Clones- precise genetic copies of living creatures – used to be the stuff of science fiction. They are now a reality: a South Korean company has just launched its dog cloning service in the UK. For £63000, they will create a carbon-copy of your pet, either from a biopsy of a living dog, or from tissue harvested from a recently deceased animal.
If you cannot afford this, one lucky owner is being offered a genetic replica of their dog for free. An online competition is currently underway, and the entire process, from start to finish, will be filmed for a Channel 4 documentary which will be shown next year.
The science behind the process is fascinating. A small piece of living tissue is obtained from a pet by collecting a small skin biopsy from the back of the neck or the inside of the leg. If the decision to carry out cloning is taken after the end of a dog’s life, it’s not too late: a viable sample can be collected up to five days after a dog’s death. The samples are shipped in refrigerated containers to the cloning company.
The cloning company has residential female dogs who act as egg donors: when they come into season, eggs are collected from their ovaries by a flushing process. The genetic material (the nuclei) of each donor egg is removed, and one of the living cells from your pet is injected into each egg. The egg and your pet’s cell are then fused together, and the result is a cloned embryo, which is an identical genetic copy of your dog. The embryo is transferred into a different female dog, who will carry the embryo in her womb until it develops into a newborn puppy. Samples are then collected from the puppy to compare with your original dog, to confirm that the puppy is definitely an identical genetic copy.

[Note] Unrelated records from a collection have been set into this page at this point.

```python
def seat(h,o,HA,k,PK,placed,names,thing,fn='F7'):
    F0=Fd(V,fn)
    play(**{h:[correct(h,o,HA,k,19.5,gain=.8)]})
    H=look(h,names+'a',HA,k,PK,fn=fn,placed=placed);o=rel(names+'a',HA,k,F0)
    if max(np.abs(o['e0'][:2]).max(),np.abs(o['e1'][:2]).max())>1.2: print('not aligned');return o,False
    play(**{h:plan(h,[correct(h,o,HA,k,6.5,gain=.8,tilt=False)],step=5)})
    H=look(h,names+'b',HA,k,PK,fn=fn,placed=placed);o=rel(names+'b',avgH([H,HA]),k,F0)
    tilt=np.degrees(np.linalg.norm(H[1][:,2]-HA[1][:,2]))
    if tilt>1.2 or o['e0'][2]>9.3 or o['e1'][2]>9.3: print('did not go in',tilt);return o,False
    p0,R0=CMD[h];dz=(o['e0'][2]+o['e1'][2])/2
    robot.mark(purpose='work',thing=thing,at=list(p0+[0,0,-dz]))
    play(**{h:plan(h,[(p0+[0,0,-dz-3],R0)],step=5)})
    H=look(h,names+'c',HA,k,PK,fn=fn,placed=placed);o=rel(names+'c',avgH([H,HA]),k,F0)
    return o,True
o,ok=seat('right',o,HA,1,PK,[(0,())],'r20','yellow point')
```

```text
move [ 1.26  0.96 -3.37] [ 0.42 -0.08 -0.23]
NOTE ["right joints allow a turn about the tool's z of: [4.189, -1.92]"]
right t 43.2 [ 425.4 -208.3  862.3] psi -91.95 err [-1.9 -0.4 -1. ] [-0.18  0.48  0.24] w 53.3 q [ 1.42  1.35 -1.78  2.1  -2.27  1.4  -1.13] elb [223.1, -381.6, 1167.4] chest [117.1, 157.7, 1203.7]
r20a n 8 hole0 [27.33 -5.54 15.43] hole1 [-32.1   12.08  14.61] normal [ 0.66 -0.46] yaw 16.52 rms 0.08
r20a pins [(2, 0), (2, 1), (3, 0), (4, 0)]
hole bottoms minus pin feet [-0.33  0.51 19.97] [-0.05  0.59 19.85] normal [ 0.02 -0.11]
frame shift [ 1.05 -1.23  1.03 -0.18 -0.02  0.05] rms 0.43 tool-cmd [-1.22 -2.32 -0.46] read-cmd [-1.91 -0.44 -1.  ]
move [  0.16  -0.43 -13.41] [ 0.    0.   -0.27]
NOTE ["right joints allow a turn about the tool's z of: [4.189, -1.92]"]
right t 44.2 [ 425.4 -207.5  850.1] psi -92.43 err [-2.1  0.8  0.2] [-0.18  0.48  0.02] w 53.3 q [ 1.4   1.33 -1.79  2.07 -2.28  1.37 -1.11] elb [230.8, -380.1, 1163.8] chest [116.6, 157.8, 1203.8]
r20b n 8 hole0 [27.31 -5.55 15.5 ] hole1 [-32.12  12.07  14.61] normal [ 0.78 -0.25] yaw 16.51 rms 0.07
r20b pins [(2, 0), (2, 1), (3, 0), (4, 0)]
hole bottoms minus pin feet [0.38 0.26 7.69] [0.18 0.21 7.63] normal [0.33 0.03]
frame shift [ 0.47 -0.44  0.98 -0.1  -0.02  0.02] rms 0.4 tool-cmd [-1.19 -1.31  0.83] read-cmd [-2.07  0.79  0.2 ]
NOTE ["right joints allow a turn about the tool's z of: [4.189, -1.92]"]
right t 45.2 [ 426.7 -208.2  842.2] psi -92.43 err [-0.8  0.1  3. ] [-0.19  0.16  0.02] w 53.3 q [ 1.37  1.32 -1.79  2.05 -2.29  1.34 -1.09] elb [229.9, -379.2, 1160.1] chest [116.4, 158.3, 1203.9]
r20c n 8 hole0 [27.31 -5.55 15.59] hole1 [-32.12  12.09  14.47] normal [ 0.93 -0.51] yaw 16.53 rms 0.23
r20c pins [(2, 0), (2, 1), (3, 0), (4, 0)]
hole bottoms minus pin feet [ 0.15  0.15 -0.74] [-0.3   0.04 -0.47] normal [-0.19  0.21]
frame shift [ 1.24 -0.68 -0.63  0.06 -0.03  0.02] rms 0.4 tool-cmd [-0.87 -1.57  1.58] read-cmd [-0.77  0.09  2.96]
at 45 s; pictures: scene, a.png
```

There are many questions about the science, including welfare concerns for the donor and surrogate female dogs, and the wider issue of the possibility of the same methods being used to create cloned humans. If you reached old age without children, wouldn’t it be intriguing to create a child that’s a mini version of yourself? You could then die in peace, knowing that “you” were still alive and seventy years younger.
The science and the ethical debates are interesting, but what about the practical reality of acquiring a precise copy of a beloved pet? Would a cloned version of your dog live up to your expectations?
There’s no doubt that the clone will have an identical genotype to the original animal, but the worldly manifestation of the animal – the “phenotype” – is what really matters. The phenotype includes your pet’s appearance, behaviour, mannerisms and other ideosyncracies. This is partly dictated by the genotype, but it’s also strongly affected by other factors, such as the physical environment, diet, and social interactions. If you took a dozen puppies with identical genotypes and subjected them to different rearing environments, you would end up with a dozen dogs that were distinctly different from one another. They would not be “the same animals”, any more than two human identical twins are “the same people”.
There’s no doubt that the technology is impressive, but is it ethically sound? Is there a risk that vulnerable people, grieving deeply for recently deceased pets, will waste their life savings chasing the illusion that they are buying a young version of their much-missed pet?
If you are exceptionally wealthy (or the lucky winner of the competition), then cloning could be a way of obtaining a similar type of animal to a much-loved pet. But before signing on the dotted line, you need to remember a simple fact: your pet is being copied, not resurrected.